Matthew Torres, a Charlotte radio personality who goes by the name Chewy, said that with fewer police and organized activities than previous nights, the atmosphere was tense preceding the fatal shootings. Police say gatherings Friday and Saturday in the area ended without injuries and that the crowds dispersed in a mostly peaceful fashion.
But on Sunday, Torres said some in the crowd seemed angry and that he “had a hunch something was going to go on.”
“You could see they were angry for whatever reason, not knowing what they were angry for,” Torres said in a phone interview.
Late Sunday night, cars were doing tricks in the street including one that performed a donut and blew a tire, he said. Soon after, an ambulance arrived and then gunshots rang out. He said it sounded like multiple people in the crowd were firing at once.
“You had one gun sound, and then maybe like a half a second later, you heard two, and then half a second later after that, that’s when anybody and everybody who had a gun was letting it go,” Torres said, adding, “We were looking at bodies in the street.”
Smith said no motive was clear for the shooting.
Near the scene hours later, Myra Stewart said she was saddened by the shooting.
“We’ve been protesting, and we’ve been saying that black lives matter. But not only do they have to matter to white people, they have to matter to us, too,” said Stewart, an African American resident of Charlotte.
Smith said the situation grew so chaotic after the arrival of authorities early Monday that a rescue team had to be sent into the crowd to pull people “off the backs of our firefighters” who were treating people hurt at the scene.
Smith also acknowledged that some officers had weapons drawn as they sought to gain control of the scene.
“They were doing the best that they can to make sense out of something that is chaotic, a mass casualty scene,” he said.

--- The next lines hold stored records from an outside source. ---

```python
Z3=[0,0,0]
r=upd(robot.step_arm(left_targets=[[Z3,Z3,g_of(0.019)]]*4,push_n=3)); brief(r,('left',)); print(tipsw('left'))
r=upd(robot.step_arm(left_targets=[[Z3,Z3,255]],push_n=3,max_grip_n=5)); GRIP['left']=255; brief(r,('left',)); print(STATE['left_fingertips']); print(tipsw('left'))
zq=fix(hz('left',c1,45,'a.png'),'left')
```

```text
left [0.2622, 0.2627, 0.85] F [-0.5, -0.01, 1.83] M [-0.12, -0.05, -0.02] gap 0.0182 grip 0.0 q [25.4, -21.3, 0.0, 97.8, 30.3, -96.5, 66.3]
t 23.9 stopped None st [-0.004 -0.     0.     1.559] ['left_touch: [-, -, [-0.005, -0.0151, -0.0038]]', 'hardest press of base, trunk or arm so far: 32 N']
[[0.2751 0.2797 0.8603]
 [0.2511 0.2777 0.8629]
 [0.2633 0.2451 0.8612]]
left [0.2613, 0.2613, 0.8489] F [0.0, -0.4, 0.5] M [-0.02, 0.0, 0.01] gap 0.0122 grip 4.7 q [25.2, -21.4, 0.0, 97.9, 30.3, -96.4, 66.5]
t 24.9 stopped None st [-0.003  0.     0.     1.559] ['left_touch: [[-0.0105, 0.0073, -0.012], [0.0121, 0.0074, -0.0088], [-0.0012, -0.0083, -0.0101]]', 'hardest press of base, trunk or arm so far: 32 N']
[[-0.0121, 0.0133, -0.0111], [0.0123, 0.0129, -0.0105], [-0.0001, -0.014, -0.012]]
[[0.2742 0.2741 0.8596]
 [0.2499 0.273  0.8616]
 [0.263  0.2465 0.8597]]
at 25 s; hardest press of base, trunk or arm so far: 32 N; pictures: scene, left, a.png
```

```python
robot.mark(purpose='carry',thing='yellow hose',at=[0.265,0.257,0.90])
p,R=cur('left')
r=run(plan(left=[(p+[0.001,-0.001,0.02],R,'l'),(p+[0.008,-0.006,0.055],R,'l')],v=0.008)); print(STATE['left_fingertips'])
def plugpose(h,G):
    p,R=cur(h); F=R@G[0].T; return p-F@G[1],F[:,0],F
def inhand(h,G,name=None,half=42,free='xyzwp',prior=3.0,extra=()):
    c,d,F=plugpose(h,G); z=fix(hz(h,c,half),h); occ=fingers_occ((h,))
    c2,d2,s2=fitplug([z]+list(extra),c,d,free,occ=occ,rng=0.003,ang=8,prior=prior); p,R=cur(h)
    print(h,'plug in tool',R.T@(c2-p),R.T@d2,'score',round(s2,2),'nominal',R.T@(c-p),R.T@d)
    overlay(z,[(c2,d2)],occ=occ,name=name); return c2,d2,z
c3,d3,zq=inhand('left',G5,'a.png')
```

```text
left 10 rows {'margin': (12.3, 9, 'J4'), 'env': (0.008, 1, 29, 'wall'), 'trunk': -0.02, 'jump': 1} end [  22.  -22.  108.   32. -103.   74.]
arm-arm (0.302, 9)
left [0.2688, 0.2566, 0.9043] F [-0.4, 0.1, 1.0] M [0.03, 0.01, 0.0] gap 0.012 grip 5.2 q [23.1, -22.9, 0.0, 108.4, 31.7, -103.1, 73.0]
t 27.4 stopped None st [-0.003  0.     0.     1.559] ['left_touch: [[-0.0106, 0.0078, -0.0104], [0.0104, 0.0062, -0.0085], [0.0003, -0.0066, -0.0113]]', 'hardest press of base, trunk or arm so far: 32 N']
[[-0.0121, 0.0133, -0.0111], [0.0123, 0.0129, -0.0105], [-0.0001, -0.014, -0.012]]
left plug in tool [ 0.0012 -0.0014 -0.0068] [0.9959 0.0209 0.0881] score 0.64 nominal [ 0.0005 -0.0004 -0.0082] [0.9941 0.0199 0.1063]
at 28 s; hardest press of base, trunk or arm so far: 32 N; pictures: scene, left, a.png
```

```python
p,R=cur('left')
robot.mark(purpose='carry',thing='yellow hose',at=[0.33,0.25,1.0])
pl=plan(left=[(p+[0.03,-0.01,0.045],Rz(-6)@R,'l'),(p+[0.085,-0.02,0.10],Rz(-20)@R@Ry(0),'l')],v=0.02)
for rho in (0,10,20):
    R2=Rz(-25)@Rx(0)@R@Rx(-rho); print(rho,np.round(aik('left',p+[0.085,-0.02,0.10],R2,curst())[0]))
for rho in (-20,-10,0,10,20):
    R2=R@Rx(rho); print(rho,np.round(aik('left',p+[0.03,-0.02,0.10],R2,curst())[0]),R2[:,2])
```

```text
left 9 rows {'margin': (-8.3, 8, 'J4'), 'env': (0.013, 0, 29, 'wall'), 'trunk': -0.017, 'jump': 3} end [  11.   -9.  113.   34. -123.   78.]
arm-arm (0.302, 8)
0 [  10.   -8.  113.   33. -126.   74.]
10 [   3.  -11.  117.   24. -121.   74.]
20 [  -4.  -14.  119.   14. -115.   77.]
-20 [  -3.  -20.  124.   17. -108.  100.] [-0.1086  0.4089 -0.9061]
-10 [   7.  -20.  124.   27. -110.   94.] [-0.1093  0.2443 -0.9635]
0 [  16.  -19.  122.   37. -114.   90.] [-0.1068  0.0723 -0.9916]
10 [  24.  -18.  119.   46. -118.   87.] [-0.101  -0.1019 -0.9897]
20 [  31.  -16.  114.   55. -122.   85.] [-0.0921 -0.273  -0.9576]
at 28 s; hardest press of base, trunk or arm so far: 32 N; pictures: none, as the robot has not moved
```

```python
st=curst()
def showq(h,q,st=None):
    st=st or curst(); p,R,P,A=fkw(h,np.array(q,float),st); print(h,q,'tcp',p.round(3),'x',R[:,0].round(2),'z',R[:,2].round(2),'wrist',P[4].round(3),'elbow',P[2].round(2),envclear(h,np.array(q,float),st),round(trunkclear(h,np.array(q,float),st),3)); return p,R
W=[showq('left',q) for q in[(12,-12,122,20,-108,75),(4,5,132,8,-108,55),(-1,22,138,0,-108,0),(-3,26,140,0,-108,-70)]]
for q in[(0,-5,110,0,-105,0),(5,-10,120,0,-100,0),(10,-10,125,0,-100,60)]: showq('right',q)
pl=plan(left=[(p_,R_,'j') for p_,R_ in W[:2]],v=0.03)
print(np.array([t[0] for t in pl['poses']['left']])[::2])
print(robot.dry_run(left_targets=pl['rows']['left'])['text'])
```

Smith said that no witnesses have come forward to describe how or why the shooting started and urged the public to help with the investigation.
The five people hit by vehicles are believed to have suffered injuries that were not life-threatening, police said in a news release. Four of them appear to have been struck while trying to leave the scene.
CMPD Chief Kerr Putney announced later the same day, June 22, that he would officially retire July 1. He had already announced his intention of retiring in 2019 but came back to help run the city’s security during the Republican National Convention, which is now largely scaled back.
Deputy Chief Johnny Jennings will be sworn in July 1 to replace Putney.
The Associated Press contributed to this report.